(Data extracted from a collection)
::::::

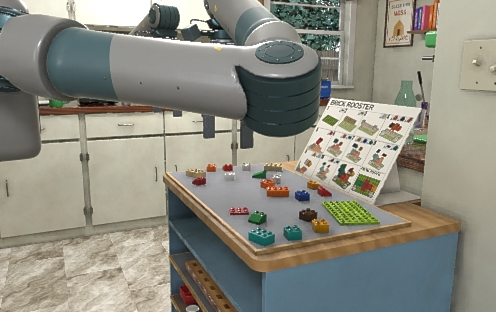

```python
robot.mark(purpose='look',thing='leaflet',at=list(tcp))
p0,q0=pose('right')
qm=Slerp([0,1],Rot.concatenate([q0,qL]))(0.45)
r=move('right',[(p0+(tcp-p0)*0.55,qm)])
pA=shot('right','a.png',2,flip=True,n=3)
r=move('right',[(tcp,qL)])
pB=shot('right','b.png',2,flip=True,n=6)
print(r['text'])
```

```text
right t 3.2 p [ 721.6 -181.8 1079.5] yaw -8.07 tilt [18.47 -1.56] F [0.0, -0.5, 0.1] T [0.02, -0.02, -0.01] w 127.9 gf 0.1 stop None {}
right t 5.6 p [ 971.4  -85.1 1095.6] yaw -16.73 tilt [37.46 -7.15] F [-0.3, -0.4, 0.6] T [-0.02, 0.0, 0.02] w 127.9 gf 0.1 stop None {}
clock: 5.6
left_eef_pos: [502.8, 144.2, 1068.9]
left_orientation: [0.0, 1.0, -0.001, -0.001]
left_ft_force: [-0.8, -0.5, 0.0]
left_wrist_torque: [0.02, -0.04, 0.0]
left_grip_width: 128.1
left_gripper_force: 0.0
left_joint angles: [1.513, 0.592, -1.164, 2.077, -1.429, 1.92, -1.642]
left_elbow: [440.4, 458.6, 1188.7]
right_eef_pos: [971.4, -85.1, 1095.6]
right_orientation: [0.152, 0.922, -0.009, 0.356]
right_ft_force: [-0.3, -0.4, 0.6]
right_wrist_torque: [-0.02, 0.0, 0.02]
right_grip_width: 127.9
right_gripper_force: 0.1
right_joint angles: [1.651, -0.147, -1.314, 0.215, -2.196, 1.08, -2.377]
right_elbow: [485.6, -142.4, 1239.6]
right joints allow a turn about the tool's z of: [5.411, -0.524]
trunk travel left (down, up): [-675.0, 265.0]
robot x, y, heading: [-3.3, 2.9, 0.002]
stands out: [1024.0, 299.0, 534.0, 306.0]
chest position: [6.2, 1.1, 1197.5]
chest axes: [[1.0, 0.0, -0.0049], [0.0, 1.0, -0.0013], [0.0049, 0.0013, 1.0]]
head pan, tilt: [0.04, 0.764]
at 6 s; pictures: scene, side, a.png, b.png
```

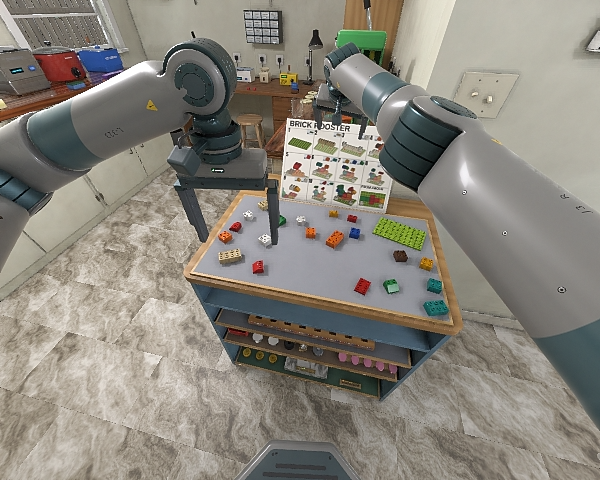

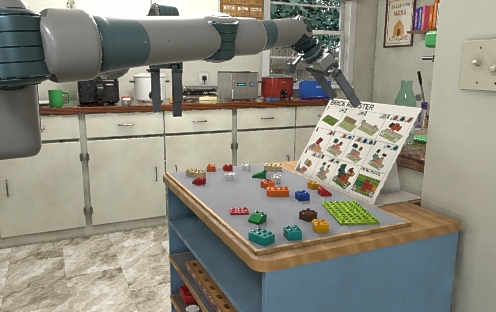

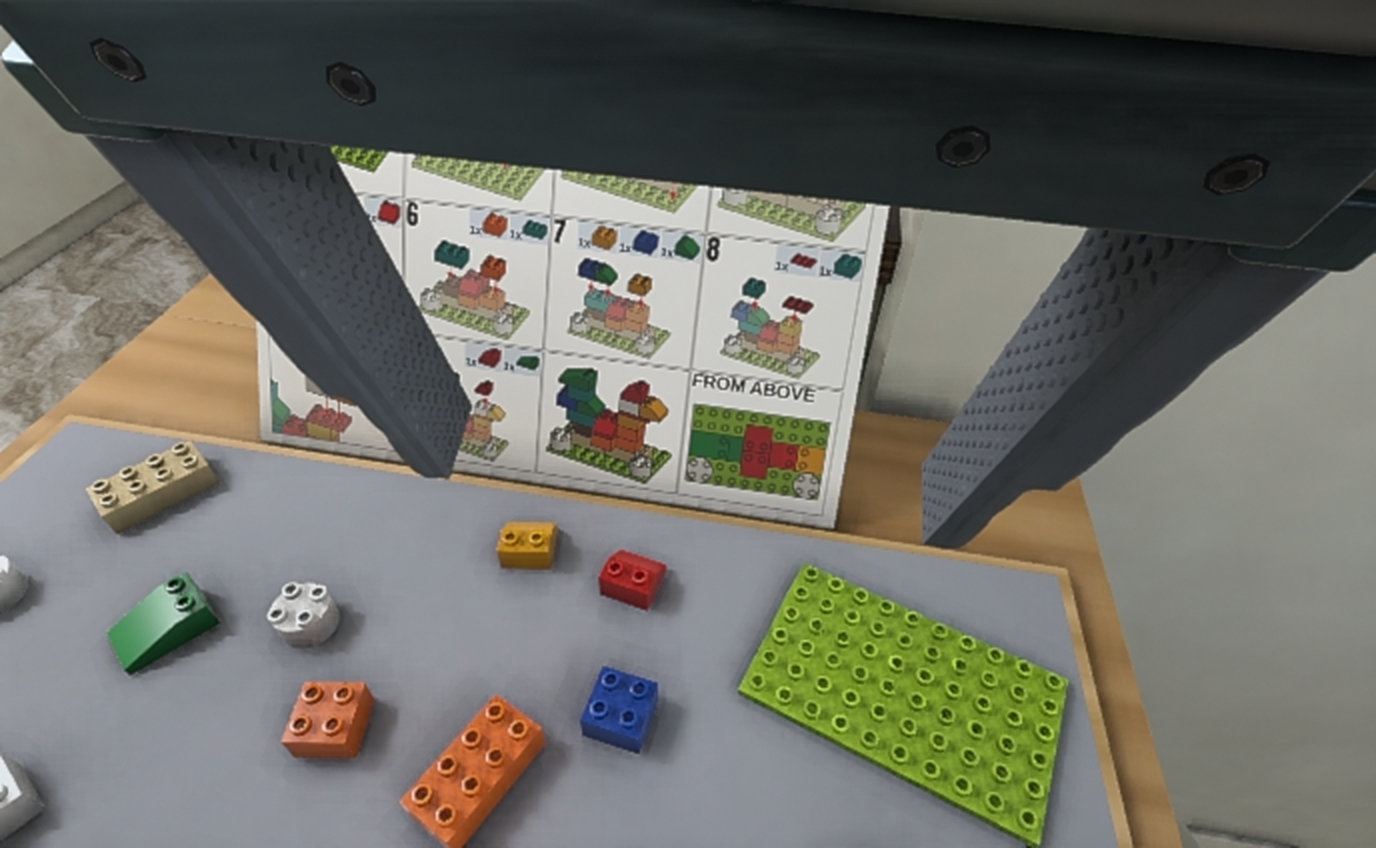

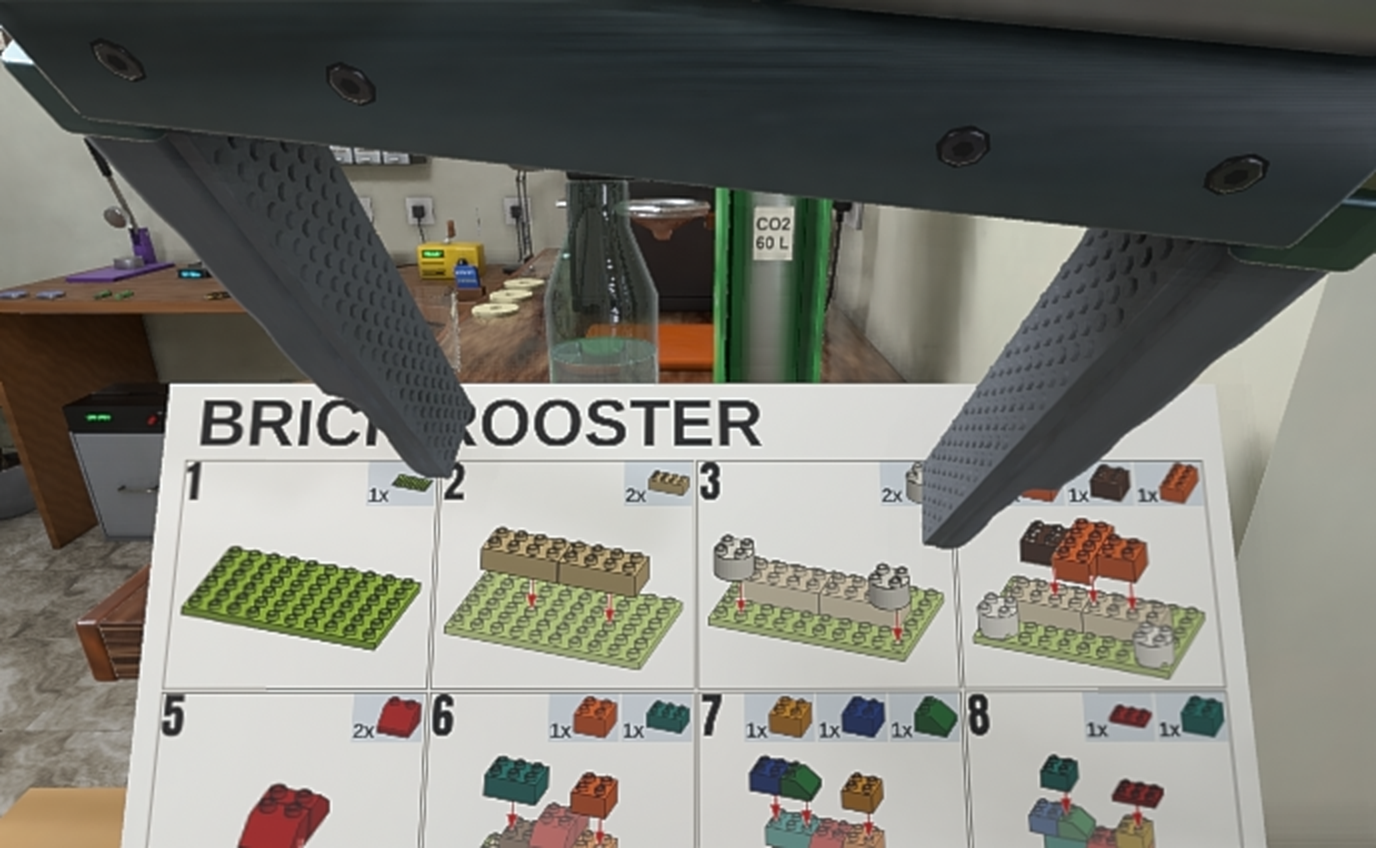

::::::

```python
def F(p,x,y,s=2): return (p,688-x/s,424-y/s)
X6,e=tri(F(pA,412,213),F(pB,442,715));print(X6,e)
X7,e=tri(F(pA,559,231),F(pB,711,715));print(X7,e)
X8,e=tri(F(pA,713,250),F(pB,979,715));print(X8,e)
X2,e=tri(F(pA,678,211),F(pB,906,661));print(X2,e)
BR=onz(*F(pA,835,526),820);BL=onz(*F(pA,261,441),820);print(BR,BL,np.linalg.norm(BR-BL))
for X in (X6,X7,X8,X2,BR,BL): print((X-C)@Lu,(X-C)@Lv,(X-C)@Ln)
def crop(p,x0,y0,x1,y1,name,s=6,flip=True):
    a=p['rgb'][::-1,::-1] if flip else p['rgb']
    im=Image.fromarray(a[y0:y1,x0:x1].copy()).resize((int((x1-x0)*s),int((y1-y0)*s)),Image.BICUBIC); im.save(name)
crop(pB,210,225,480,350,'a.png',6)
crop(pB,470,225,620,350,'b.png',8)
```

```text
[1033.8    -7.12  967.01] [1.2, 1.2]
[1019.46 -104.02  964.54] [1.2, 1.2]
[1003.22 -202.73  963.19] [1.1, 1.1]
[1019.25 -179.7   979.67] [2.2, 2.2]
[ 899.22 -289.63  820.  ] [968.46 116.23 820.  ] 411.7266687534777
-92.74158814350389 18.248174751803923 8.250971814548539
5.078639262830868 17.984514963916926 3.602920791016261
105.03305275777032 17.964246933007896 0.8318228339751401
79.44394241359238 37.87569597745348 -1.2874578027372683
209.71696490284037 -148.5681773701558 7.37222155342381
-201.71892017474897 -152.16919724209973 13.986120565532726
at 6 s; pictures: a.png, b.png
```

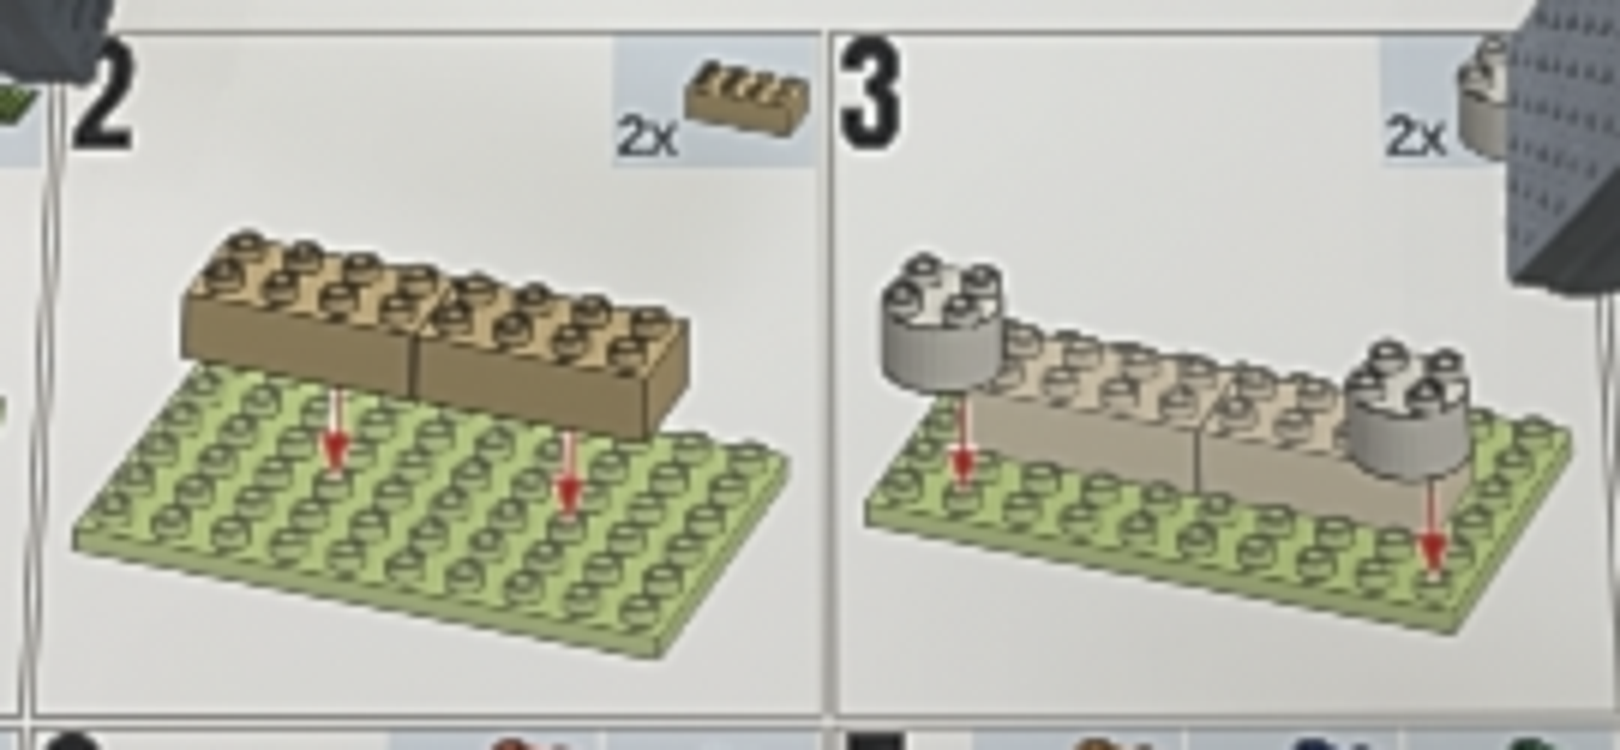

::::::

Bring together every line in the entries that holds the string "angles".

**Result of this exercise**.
left_joint angles: [1.513, 0.592, -1.164, 2.077, -1.429, 1.92, -1.642]
right_joint angles: [1.651, -0.147, -1.314, 0.215, -2.196, 1.08, -2.377]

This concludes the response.